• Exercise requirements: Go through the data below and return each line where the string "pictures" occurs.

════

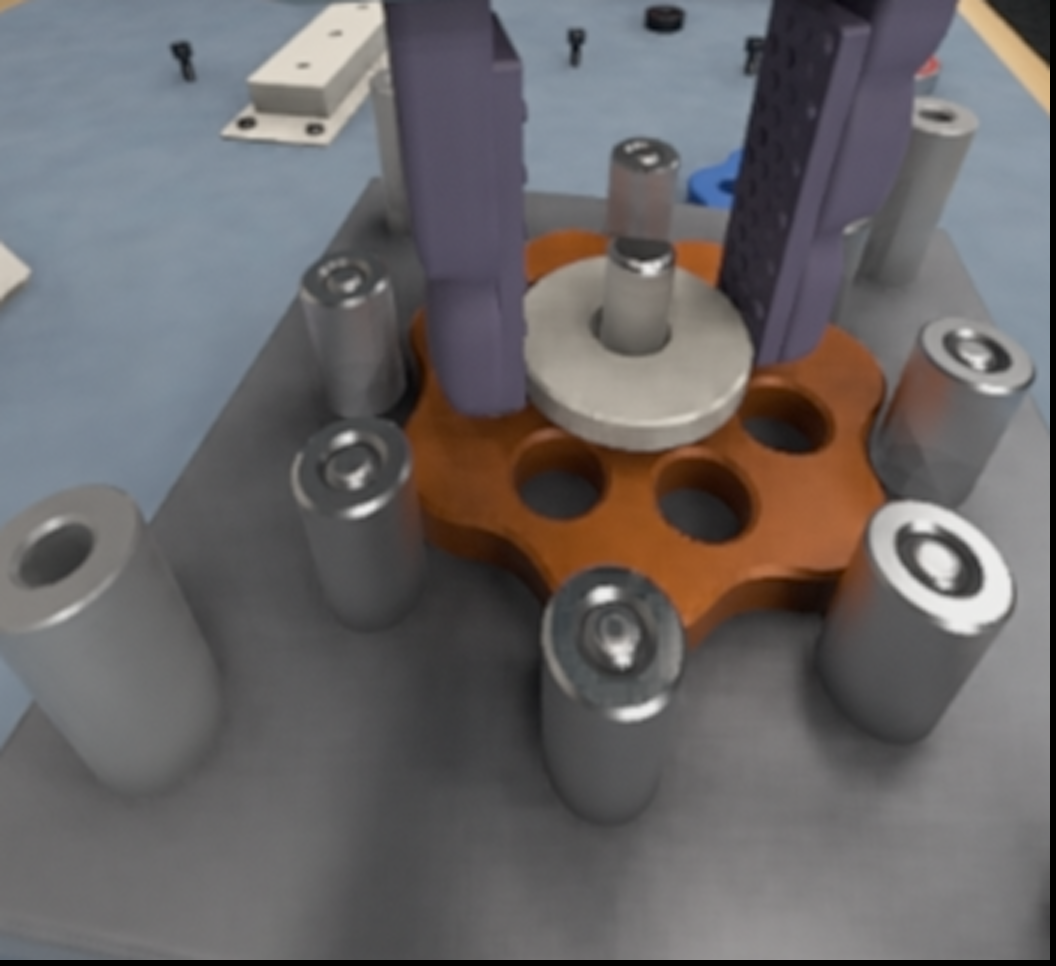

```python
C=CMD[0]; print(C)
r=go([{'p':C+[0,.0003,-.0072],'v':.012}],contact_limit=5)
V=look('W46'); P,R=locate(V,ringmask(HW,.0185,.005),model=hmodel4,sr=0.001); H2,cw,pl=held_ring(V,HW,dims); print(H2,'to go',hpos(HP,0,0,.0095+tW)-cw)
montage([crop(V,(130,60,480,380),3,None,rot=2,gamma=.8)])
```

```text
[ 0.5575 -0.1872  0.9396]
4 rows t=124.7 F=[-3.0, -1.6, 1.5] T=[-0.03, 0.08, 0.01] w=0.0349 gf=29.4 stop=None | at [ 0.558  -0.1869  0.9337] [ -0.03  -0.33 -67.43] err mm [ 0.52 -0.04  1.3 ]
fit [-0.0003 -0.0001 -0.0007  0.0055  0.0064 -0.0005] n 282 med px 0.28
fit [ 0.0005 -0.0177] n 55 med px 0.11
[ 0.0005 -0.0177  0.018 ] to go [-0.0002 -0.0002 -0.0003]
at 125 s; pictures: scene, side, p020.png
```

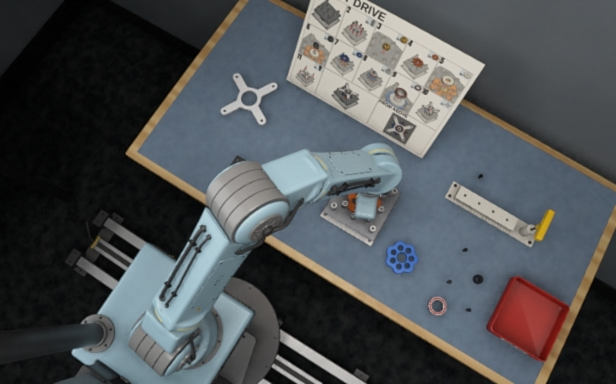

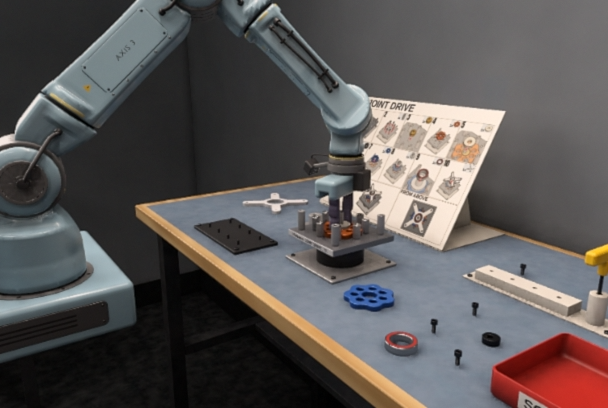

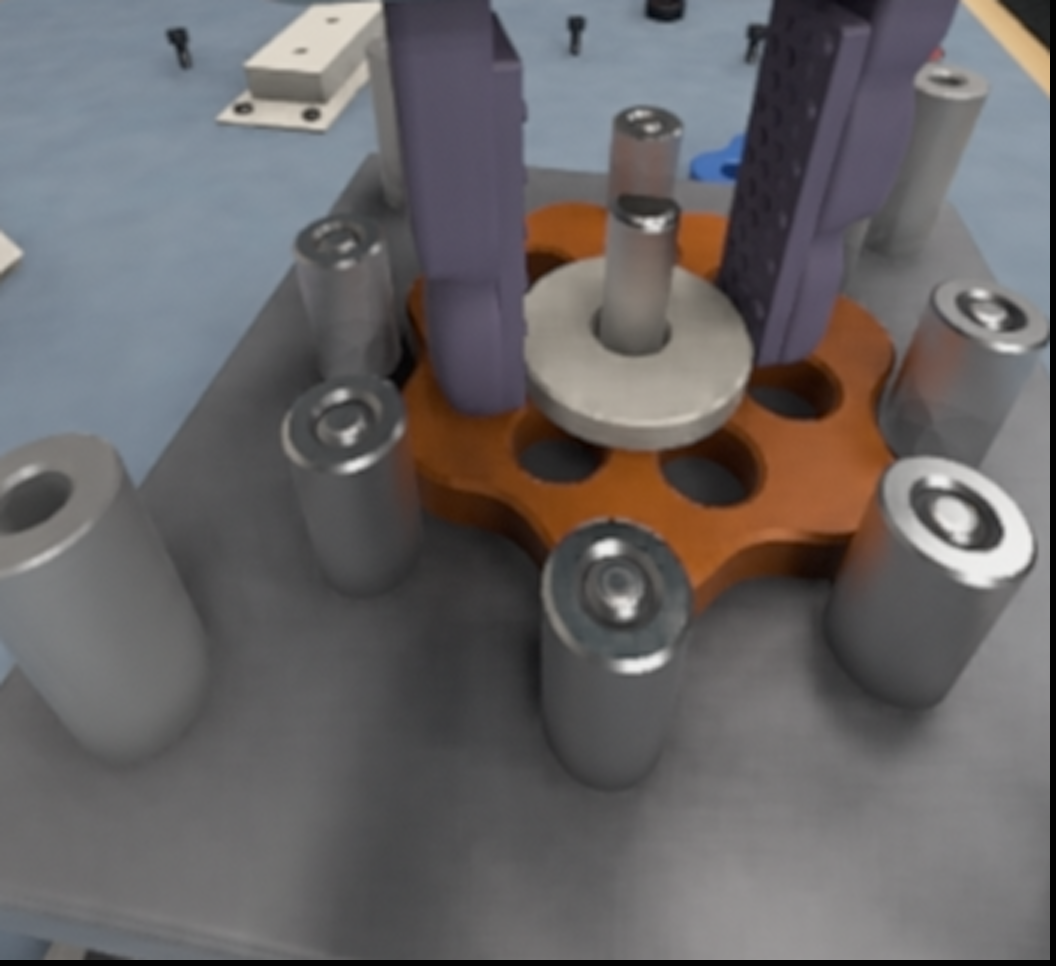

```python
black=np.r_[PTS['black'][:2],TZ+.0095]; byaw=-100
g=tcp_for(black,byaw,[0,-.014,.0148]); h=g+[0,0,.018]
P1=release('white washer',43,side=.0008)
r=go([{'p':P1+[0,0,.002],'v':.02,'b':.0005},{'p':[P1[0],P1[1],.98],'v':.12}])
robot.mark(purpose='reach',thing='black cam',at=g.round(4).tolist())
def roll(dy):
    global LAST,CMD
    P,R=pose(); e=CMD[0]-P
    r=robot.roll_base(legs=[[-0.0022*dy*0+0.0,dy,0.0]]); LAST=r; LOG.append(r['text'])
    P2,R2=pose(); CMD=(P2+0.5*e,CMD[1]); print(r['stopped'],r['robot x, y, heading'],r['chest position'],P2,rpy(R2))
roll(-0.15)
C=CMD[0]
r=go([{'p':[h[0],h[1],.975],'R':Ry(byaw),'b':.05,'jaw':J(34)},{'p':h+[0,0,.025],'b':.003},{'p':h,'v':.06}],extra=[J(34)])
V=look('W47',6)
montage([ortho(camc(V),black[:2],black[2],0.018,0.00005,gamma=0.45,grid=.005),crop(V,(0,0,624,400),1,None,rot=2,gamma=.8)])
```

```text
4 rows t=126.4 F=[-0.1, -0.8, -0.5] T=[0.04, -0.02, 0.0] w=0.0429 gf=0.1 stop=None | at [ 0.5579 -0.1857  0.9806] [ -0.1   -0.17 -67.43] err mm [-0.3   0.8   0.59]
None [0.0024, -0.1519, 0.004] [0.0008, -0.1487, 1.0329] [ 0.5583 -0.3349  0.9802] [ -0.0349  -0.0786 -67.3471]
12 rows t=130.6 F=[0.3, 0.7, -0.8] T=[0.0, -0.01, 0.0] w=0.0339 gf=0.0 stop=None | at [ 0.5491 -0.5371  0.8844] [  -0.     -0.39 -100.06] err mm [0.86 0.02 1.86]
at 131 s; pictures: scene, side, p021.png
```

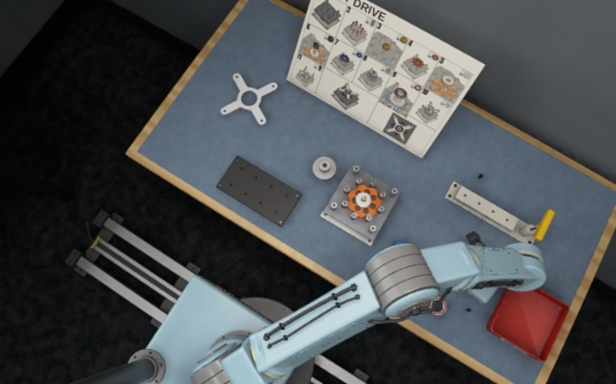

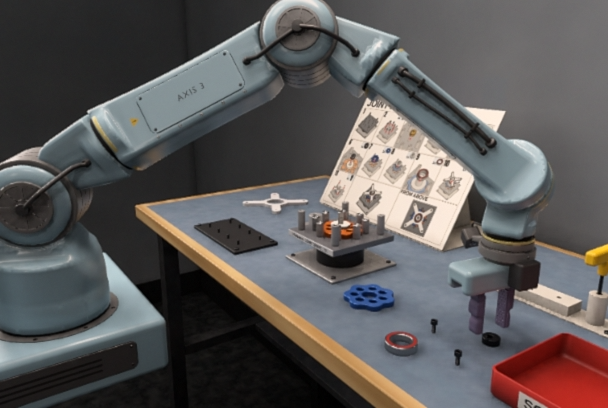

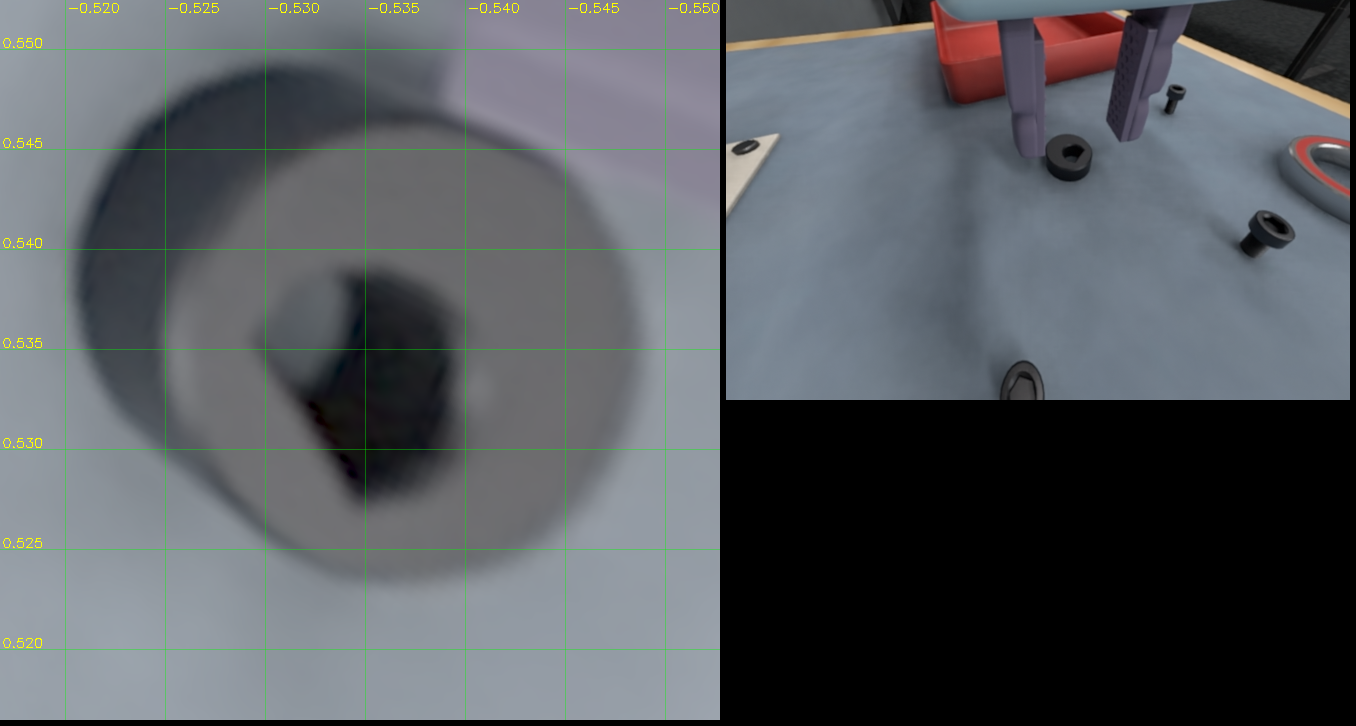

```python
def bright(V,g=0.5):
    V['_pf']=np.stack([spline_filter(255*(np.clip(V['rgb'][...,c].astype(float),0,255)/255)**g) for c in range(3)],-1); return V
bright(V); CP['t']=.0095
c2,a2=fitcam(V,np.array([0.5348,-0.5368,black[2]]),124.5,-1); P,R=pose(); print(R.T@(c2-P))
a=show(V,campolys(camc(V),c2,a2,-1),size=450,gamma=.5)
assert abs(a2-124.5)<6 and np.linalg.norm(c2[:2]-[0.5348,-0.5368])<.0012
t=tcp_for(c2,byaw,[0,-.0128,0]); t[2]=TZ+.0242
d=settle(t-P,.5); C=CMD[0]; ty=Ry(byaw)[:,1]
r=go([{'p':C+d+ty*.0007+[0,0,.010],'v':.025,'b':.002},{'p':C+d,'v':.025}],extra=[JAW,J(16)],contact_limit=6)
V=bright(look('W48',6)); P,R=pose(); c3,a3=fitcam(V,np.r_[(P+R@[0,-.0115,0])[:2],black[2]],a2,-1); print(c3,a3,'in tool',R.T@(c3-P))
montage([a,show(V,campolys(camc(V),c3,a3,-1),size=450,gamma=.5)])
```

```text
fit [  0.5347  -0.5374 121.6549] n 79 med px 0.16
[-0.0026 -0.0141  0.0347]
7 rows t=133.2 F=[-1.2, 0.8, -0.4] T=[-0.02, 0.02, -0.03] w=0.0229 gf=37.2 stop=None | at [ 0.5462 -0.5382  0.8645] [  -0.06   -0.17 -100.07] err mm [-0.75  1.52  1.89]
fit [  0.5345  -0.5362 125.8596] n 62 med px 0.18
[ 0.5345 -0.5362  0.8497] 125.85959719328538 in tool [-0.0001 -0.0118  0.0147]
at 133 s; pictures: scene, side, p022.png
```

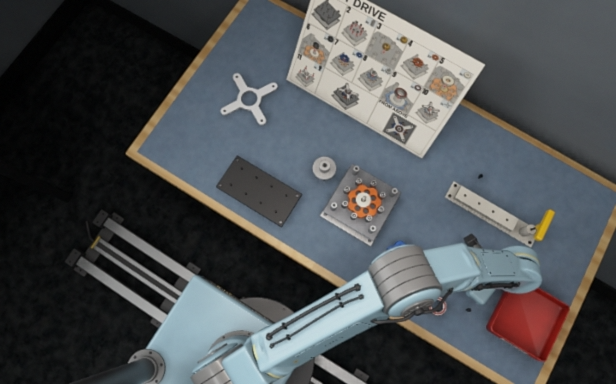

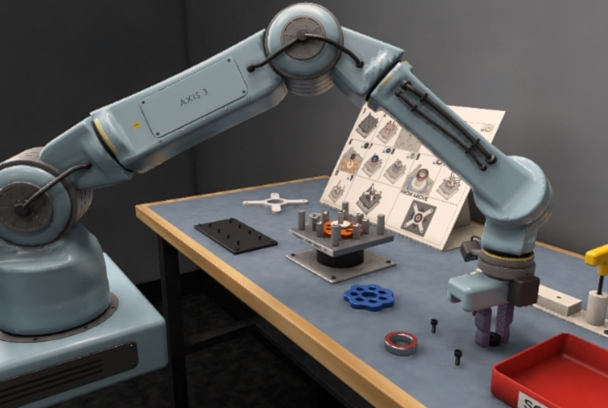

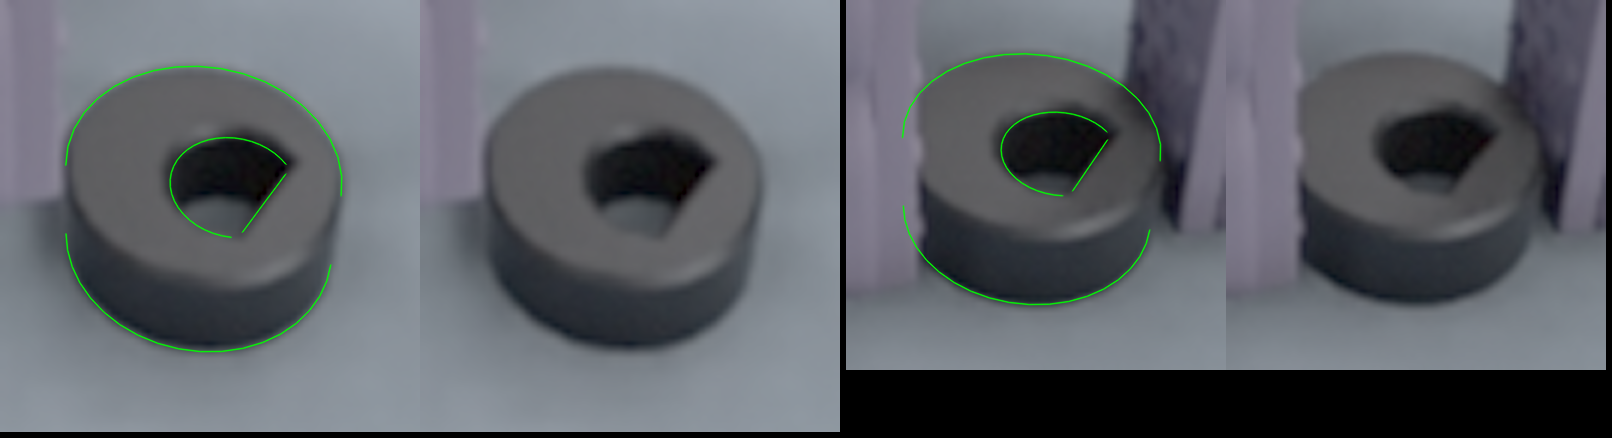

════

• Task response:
at 125 s; pictures: scene, side, p020.png
at 131 s; pictures: scene, side, p021.png
at 133 s; pictures: scene, side, p022.png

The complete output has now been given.